Reprise d’Hervé Leroux (sortie nationale en copie restaurée le 30 mai 2018) procède d’une autre démarche que Mai 68, la belle ouvrage, c’est une enquête cinématographique qui démarre grâce à une photo dans une revue cinématographique, puis une séquence tournée en juin 1968 par des étudiants en cinéma de la reprise du travail aux Usines Wonder de Saint Ouen. Le 10 juin 1968, des étudiants en cinéma filment la reprise du travail aux Usines Wonder de Saint Ouen. Une jeune ouvrière en larmes se révolte et crie qu’elle ne rentrera pas : « Non, j’rentrerai pas, j’mettrai plus les pieds dans cett’taule... Vous, rentrez-y, vous allez voir quel bordel que c’est... On est dégueulasses jusqu’à là ! On est toutes noires, hein faut l’voir vous ! »

1997 : le réalisateur Hervé Le Roux part à la recherche de cette femme en rencontrant d’anciens ouvrier.es, militant.es et syndicalistes, en leur donnant la parole. Les années ont passé. L’usine de Saint-Ouen est fermée. « Mais j’arrive pas à oublier le visage, la voix de cette femme.

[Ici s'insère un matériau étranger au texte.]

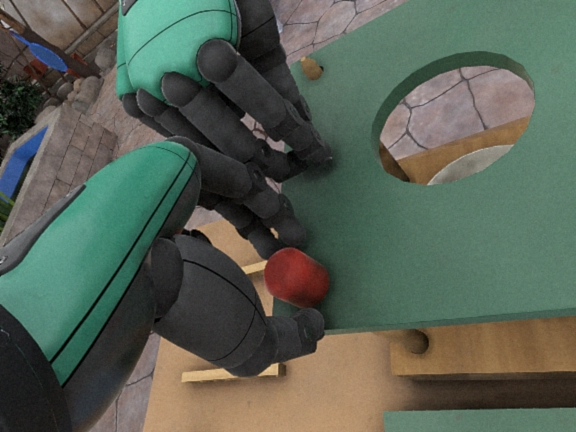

J’ai décidé de la retrouver. Parce qu’elle a eu droit qu’à une prise. Et que je lui en dois une deuxième. » Reprise d’Hervé Le Roux, qui disparu en juillet dernier, est une véritable enquête cinématographique sur un pan enfoui de l’histoire ouvrière.

Deux films dans lesquels il n’est aucunement question de nostalgie, mais d’analyses critiques sur un mouvement social réprimé par la violence étatique et les conséquences des accords de Grenelle vécues comme une trahison par la classe ouvrière.